L’IA, est-elle l’avenir de la création de contenus en formation ?

par | 18 octobre 2022 | Technologie

Midjourney et Dall-e ont révolutionné l’Intelligence Artificielle. Au point où le magazine The economist en juin 2022 en a fait sa couverture : la nouvelle frontière de l’IA. 2022, sera-t-elle l’année du basculement de l’IA ? L’Intelligence Artificielle, est-elle en train de gagner la guerre de contenus ? La machine, va-t-elle remplacer l’homme dans son métier de créateur de contenu ? Quelle sera la conséquence pour le monde de la formation ? L’IA agent conversationnel, on connaît, mais l’IA créateur de contenu, c’est nouveau. Qu’est-ce qui restera au bon formateur d’antan ?

1, L’IA est devenue une créatrice de contenus

Midjourney (date de création 2022) est un laboratoire de recherche spécialisé dans l’IA qui produit des images à partir d’une demande textuelle, des images saisissantes par leurs qualités (https://www.midjourney.com/showcase/). Dall-E, en hommage au peintre Dali (date de création 2021) propose la même chose dans sa version 2, ces images semblent, selon les praticiens, libres de droit (https://openai.com/dall-e-2/).

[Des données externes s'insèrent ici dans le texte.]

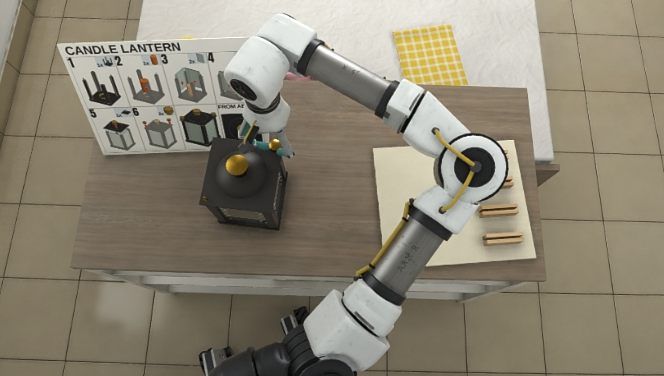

Aujourd’hui, OpenIA, la maison mère de Dall-E, revendique 1,5 millions d’utilisateurs et génère 2 millions d’images par jour. Ils sont en version Beta, mais accessible à tout le monde.

En août 2022, le magazine LIFE faisait sa couverture sur une bande dessinée entièrement dessinée par IA, c’est bluffant : https://www.actuabd.com/L-Intelligence-artificielle-est-elle-une-autrice-de-BD-consciente. Il suffit de construire une histoire pour la voir apparaître automatiquement dans le style demandé en 3 semaines, 1 000 images. Pour mettre en perspective l’outil, Dreamstudio propose un modèle économique, 1 000 créations par IA pour 12 €, et le prix devrait baisser. Les chiffres sont saisissants pour 12 €, on peut avoir 1 000 posts personnalisés qui peuvent servir à animer une communauté apprenante, si l’on produit tous les 250 jours ouvrés, on a pour 4 ans de production quotidienne. Et ce n’est qu’un début…

Pour ne pas se laisser distancer, Meta, qui travaille dessus depuis longtemps, a anticipé sa présentation de Make-A-Video, c’est dire si 2022 est une date importante. Make-A-Video ne crée pas des images, mais des vidéos (https://www.youtube.com/watch?v=Zdfxo-eWFYk). Il semble que ce soit aujourd’hui plus des assemblages d’images, autrement dit, il s’agit de prendre ou de créer une image et lui donner du mouvement pour en faire une vidéo courte avec la même mécanique une demande texte et c’est l’IA qui crée. On peut demander une femme qui court sur la plage soleil couchant et la vidéo est créée, et même anonymisée, pour éviter un éventuel problème de droit à l’image. A quand un tuto de formateur en train d’expliquer en micro-learning créé uniquement par l’IA ?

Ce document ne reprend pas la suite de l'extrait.